Physicists posit that at first our universe was infmitesimally small and infinitely hot and dense. It then underwent a period of extremely rapid, massive inflation (the Big Bang), and it has since continued to expand and coop.
According to physicists Sean Carroll and Jennifer Chen, the Big Bang was not a unique event; events like it happen periodically over an incredibly vast time scale. This is based on the suggestion of some physicists that the Big Bang was the beginning of our universe as we know it, but not the beginning of a larger Univers—or "multiverse"—that encompasses everything, including that which we can never see because it is beyond our "cosmic bubble."
Carroll and Chen were initially interested in why time flows in only one direction. In physics the flow of time is captured by the second law of thermodynamics, which implies that entropy—a measure of total disorder—naturally increases with time. Entropy increases because there are more ways for a system to be disordered than for it to be ordered. Therefore, if change occurs, it is more likely to be change toward greater disorder. For example, in a moderately orderly room, if one moves an object in the room randomly, there are many more places one can put it that will make the room less orderly than there are places that will make it more orderly. So if, over time, objects in the room are continually moved randomly, it is most likely that the room will get increasingly disordered.
While the Big Bang process and what followed obey the second law of thermodynamics, it is a mystery why there should have been a small, hot, and dense universe to begin with. Such a low entropy universe is an extremely unlikely configuration, not what scientists would expect from a randomly occurring initial condition. Carroll and Chen's innovation is to argue that the most common initial condition is actually likely to resemble cold, empty space--not an obviously favorable starting point for the onset of inflation.
Recent research has shown that even empty space has faint traces of energy that fluctuate on the subatomic scale. Physicists Jaume Garriga and Alexander Vilenkin have suggested that these fluctuations can generate their own big bangs in tiny areas widely separated in time and space.
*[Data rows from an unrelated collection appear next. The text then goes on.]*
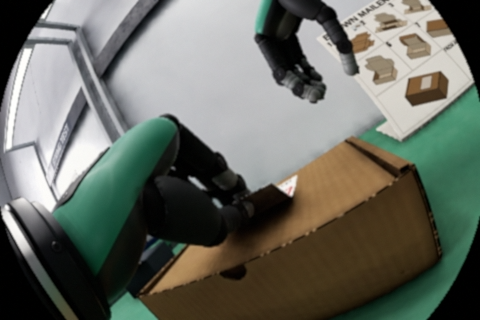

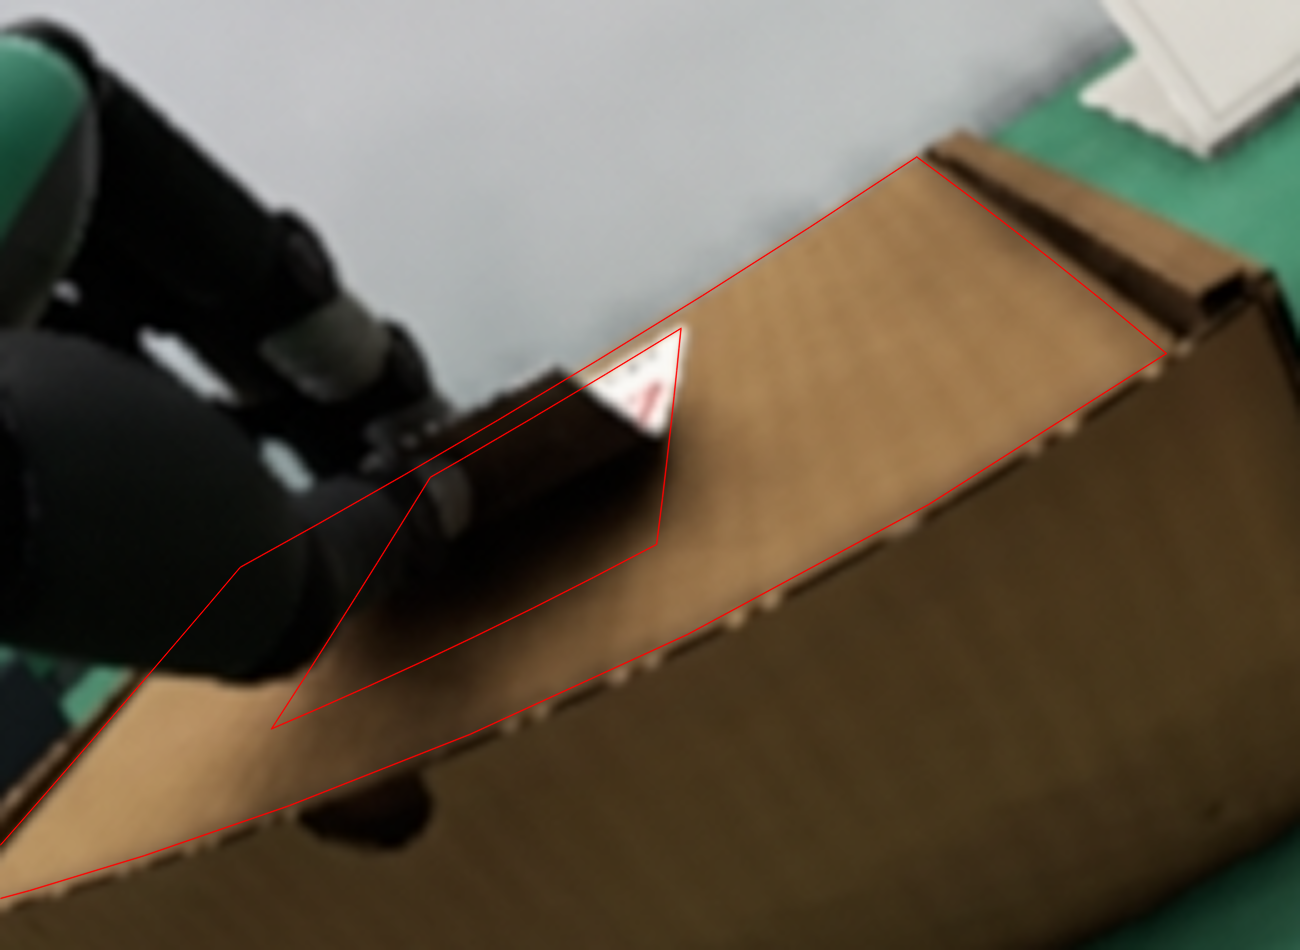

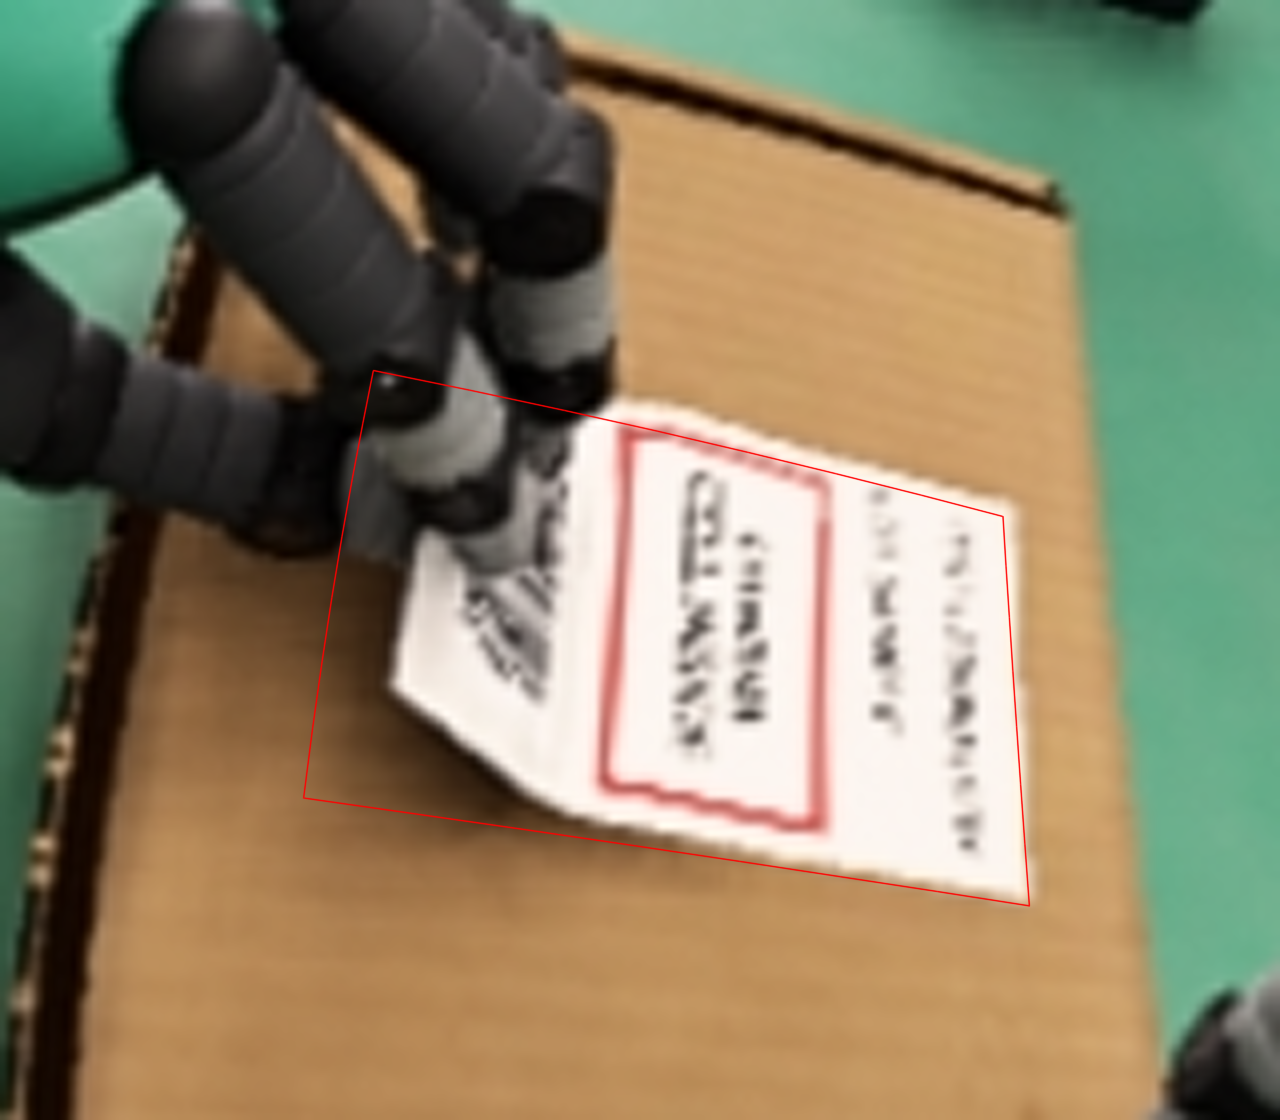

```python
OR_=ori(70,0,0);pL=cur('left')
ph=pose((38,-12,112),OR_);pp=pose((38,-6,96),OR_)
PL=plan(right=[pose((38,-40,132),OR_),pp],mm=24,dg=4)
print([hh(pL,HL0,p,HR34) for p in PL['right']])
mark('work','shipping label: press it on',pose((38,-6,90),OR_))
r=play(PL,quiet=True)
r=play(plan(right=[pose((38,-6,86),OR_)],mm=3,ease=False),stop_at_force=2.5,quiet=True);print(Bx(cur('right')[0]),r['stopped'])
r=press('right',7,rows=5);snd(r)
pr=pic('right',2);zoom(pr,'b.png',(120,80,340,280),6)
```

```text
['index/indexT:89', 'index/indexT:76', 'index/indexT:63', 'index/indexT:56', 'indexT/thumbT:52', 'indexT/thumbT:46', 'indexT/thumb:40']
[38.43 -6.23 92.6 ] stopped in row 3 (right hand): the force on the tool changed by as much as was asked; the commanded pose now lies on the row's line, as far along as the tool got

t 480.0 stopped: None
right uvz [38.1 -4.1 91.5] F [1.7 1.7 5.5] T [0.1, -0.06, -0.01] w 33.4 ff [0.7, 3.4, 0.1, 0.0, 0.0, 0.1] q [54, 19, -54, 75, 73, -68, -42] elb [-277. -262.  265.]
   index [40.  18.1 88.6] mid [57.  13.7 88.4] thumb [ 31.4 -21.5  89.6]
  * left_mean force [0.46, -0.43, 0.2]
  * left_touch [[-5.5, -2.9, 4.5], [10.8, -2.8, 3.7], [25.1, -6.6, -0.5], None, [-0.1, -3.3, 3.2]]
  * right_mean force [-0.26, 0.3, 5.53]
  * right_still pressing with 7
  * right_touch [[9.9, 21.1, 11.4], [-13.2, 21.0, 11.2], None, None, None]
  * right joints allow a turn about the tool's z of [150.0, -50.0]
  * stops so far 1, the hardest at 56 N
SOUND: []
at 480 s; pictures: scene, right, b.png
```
Carroll and Chen take our universe, and others, to be such fluctuations in a high entropy multiverse.
On this view, while the initial state that produced our universe would appear to be, taken by itself, a highly improbable one, in the vastness of the multiverse the creation of our universe is not that unlikely. Indeed it is likely not even a unique event.
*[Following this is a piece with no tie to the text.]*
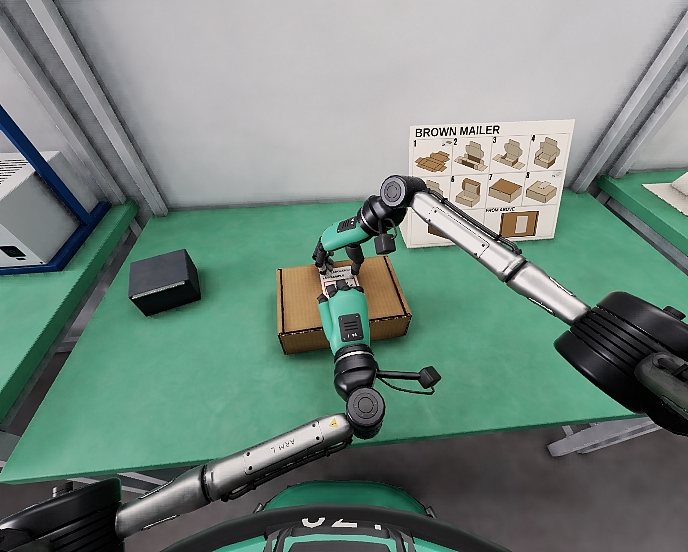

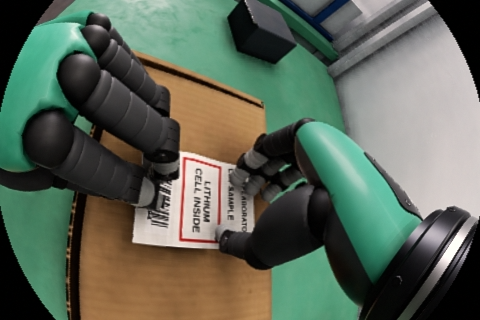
1. Which one of the following most accurately states the main idea of the passage?(A) Carroll and Chen theorize that our universe is the result of an energy fluctuation in a high entropy multiverse.
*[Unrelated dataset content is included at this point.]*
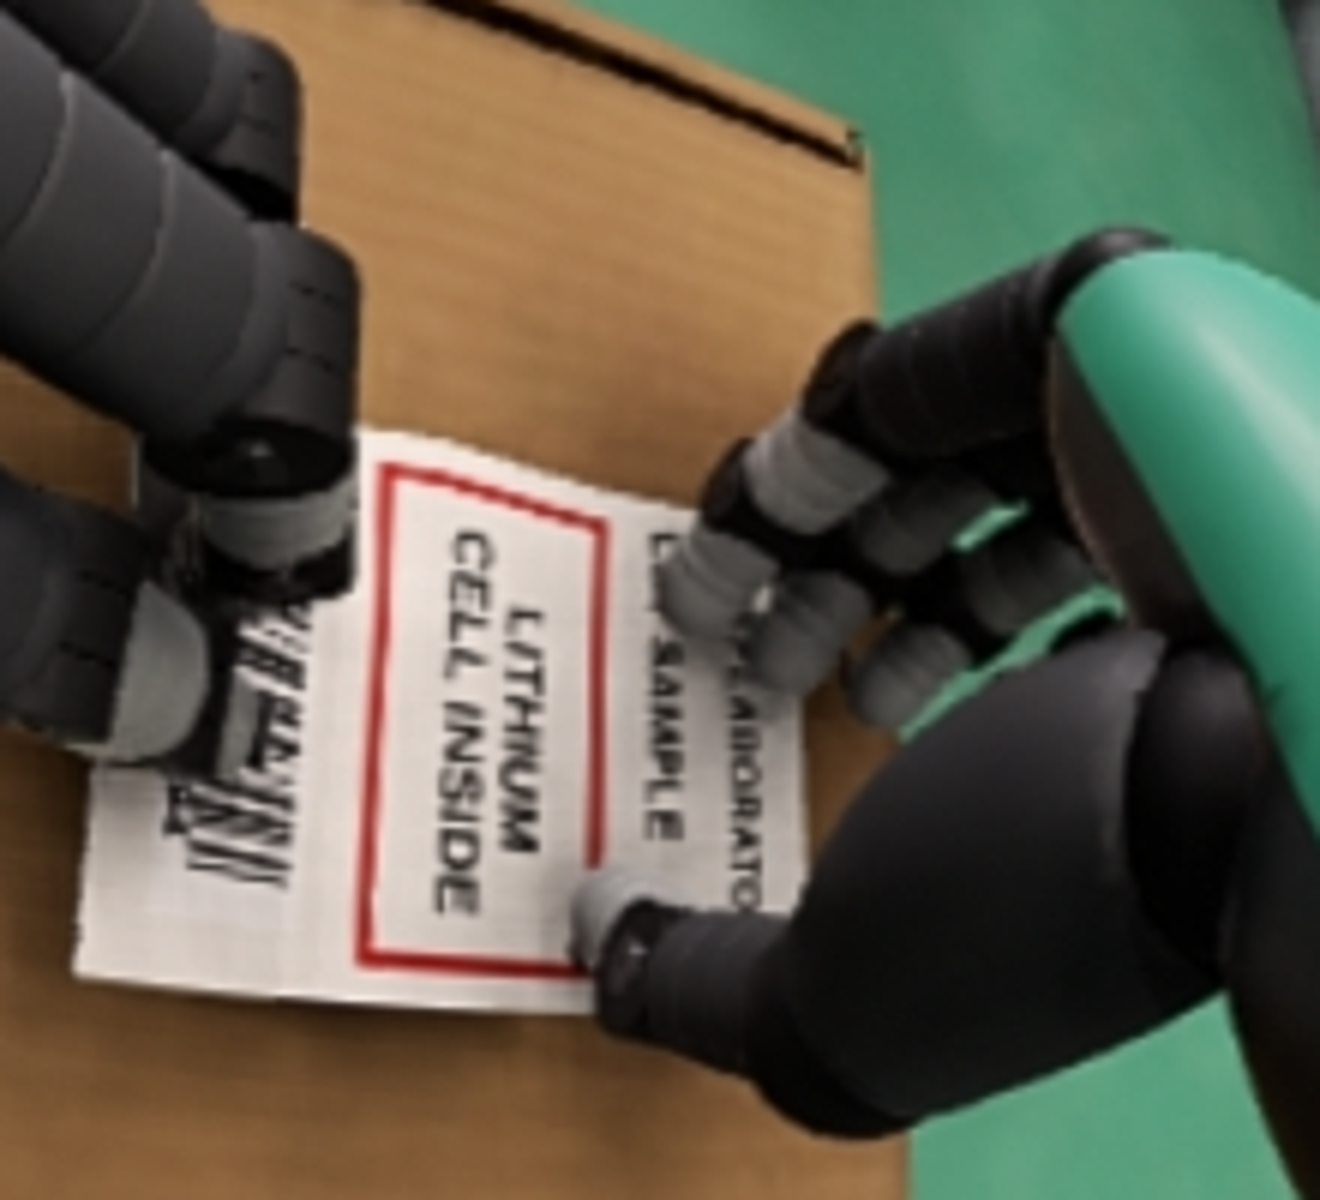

(B) According to Carroll and Chen, entropy increases because there are more ways for a system to be disordered than for it to be ordered.
(C) Carroll and Chen challenge the prevailing view of physicists that our universe underwent a period of extremely rapid, massive inflation.
(D) According to Carroll and Chen, a small, hot, and dense configuration is unlikely as a random initial condition for a universe.
(E) Carroll and Chen posit that our universe is one of many universes in an all-encompassing multiverse.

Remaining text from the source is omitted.